Konseling emotif-evolatif
untuk mengubah sistem nilai Lia dengan menggunakan teknik penyadaran
antara yang benar dan salah seperti pemberian contoh, bermain peran, dan
pelepasan beban agar Lia melepaskan pikiran dan perasaannya yang tidak
rasional dan menggantinya dengan yang rasional sebagai kelanjutan teknik
kognitif di atas. Konseling behavioritas digunakan untuk mengubah
perilaku yang negatif dengan merobah akar-akar keyakinan Lia yang
irasional/tak logis kontrak reinforcemen, sosial modeling dan
relaksasi/meditasi.
PENUTUP
Teori
ini dalam menolong menggunakan pendekatan direct menggunakan nasehat
yang ditandai oleh menyerang masalah dengan intektual dan meyakinkan
(koselor). Tekniknya jelas, teliti, makin melihat/menyadari pikiran dan
kata-kata yang terus menerus ditujukan kepada diri sendiri, yang membawa
kehancuran kepada diri sendiri. Cara konselor ialah dengan pendekatan
yang tegas, memintakan perhatian kepada pikiran-pikiran yang menjadi
sebab gangguan itu dan bagaimana pikiran dan kalimat itu beroperasi
hingga membawa akibat yang merugikan. Konselor selanjutnya menolong dia
untuk memikir kembali, menantang, mendebat, menyebutkan kembali
kalimat-kalimat yang merugikan itu, dan dengan cara demikian ia membawa
klien ke kesadaran dan tilikan baru. Tetapi tilikan dan kesadaran tidak
cukup. Ia harus dilatih untuk berpikir dan berkata kepada diri sendiri
hal-hal yang lebih positive dan realistik. Terapis mengajar klien untuk
berpikir betul dan bertindak efektif. Teknik yang dipakai bersifat
eklektif dengan pertimbangan :
1. Ekonomis dari segi waktu baik bagi konselor maupun konseli
2. Efektifitas teknis-teknis yang dipakai cocok untuk bermacam ragam konseli
3. Kesegaran hasil yang dicapai,
4. Kedalaman dan tanah lama serta dapat dipakai konseli untuk mengkonseling dirinya sendiri kalah.
Kesimpulannya,
penstrukturan kembali filosofis untuk merubah kepribadian yang salah
berfungsi menyangkut langkah-langkah sebagai berikut : (1) mengakui
sepenuhnya bahwa kita sebagian besar bertanggungjawab penciptaan
masalah-masalah kita sendiri; (2) menerima pengertian bahwa kita
mempunyai kemampuan untuk merubah gangguan-gangguan secara berarti; (3)

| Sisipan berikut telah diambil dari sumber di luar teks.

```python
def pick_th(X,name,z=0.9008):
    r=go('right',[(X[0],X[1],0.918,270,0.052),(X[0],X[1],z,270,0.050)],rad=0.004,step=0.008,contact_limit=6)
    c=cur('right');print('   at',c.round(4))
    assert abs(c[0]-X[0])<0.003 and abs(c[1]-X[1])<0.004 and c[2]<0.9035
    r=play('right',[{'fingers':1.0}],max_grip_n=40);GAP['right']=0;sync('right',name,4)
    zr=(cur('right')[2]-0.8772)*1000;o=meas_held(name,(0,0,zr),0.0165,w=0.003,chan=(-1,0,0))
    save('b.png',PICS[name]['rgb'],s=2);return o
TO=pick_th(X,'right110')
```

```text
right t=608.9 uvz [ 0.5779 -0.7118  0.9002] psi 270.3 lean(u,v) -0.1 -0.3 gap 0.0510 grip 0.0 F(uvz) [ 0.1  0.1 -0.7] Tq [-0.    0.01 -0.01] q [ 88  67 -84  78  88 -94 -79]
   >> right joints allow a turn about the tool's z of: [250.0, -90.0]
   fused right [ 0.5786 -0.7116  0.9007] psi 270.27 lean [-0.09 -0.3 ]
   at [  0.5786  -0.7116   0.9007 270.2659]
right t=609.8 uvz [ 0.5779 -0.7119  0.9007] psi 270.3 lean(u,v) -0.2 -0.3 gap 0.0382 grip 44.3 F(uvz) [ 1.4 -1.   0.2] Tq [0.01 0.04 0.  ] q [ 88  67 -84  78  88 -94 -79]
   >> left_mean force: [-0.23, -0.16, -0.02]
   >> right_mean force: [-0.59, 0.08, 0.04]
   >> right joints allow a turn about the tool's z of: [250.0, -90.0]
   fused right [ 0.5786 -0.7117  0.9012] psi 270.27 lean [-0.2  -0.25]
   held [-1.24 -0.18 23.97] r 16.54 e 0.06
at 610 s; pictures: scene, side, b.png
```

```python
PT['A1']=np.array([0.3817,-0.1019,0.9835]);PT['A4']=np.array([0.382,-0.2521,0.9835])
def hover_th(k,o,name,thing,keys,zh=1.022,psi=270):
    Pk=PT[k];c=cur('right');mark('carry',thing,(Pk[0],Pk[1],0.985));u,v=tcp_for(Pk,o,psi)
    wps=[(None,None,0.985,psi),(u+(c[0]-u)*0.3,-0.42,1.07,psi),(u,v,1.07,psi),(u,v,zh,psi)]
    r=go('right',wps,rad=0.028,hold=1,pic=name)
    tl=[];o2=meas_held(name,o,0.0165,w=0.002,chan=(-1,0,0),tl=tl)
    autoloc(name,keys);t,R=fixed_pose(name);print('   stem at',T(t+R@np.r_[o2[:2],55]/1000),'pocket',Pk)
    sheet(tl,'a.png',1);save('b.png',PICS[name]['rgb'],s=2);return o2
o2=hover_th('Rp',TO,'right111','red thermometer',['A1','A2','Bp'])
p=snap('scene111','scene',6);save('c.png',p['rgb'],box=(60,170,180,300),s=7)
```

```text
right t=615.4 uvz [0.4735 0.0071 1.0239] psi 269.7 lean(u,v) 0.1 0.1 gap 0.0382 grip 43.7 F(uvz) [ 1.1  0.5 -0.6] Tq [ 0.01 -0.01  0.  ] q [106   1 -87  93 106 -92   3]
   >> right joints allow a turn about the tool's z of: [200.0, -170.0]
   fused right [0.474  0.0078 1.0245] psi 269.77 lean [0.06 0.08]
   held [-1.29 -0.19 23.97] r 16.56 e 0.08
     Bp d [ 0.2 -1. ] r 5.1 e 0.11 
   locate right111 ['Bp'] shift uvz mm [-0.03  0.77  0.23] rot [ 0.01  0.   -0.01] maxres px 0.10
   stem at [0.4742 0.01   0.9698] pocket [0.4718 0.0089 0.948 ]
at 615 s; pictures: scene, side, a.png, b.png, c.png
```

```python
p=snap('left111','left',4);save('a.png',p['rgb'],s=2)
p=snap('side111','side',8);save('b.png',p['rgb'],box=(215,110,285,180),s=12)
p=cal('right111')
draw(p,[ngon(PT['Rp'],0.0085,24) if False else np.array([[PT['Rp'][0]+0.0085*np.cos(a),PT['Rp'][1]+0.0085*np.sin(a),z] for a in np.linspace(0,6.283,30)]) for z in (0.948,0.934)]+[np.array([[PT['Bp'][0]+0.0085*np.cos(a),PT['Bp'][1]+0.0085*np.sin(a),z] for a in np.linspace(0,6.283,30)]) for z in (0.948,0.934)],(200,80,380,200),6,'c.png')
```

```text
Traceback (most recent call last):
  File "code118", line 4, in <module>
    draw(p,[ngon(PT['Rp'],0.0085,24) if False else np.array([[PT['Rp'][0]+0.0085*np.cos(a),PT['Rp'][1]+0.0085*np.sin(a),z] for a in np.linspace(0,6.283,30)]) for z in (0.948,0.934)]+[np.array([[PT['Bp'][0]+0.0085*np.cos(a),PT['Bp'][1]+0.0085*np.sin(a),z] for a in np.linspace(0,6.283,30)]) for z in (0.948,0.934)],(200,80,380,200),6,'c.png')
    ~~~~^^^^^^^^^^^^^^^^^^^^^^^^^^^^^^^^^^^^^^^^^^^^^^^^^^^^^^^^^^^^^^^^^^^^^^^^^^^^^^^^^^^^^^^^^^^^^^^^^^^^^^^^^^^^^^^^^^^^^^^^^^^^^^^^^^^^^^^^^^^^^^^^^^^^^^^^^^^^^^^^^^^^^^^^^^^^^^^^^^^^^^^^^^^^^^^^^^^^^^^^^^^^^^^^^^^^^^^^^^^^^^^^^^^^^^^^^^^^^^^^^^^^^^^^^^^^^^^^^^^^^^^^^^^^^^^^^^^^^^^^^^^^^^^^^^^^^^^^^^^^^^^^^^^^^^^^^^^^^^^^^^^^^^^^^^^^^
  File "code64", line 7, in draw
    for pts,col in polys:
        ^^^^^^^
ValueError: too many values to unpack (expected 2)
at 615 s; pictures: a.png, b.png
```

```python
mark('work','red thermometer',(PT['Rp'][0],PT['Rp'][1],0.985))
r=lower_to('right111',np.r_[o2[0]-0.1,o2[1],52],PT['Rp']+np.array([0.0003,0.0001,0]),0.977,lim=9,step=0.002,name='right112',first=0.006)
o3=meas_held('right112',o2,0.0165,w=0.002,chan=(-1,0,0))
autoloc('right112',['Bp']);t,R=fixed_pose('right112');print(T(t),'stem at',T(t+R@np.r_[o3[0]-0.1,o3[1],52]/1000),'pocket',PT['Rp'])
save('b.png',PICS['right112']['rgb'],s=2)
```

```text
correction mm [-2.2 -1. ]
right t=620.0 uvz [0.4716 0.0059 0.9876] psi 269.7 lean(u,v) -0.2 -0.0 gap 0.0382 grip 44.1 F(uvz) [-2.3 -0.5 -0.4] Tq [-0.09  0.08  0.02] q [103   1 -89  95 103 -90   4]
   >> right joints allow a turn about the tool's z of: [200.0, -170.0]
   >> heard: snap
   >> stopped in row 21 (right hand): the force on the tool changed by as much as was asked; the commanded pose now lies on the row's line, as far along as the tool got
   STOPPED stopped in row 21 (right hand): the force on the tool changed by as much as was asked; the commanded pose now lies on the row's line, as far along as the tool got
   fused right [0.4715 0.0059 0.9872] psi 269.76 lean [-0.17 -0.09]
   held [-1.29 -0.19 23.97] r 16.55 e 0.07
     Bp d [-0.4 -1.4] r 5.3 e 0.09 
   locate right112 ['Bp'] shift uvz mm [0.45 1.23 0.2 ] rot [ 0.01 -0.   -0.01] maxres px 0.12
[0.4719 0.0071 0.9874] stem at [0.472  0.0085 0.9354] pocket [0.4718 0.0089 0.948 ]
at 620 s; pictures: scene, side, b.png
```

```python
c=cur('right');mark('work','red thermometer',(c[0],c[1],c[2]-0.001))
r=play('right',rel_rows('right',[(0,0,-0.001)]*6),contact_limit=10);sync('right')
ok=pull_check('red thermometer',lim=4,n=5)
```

menyadari bahwa problem-problem dan emosi kita berasal dari
kepercayaan-kepercayaan tidak rasional ; (4) mempersepsi dengan jelas
kepercayaan-kepercayaan ini; (5) menerima kenyataan bahwa, jika kita
mengharap untuk berubah, kita lebih baik harus menangani cara-cara
tingkah laku dan emosi untuk tindak balasan kepada
kepercayaan-kepercayaan kita dan perasaan-perasan yang salah fungsi dan
tindakan-tindakan yang mengikuti; dan (6) mempraktekkan metode-metode
RET untuk menghilangkan atau merubah konsekuensi-konsekuensi yang
terganggu pada sisa waktu hidup kita ini.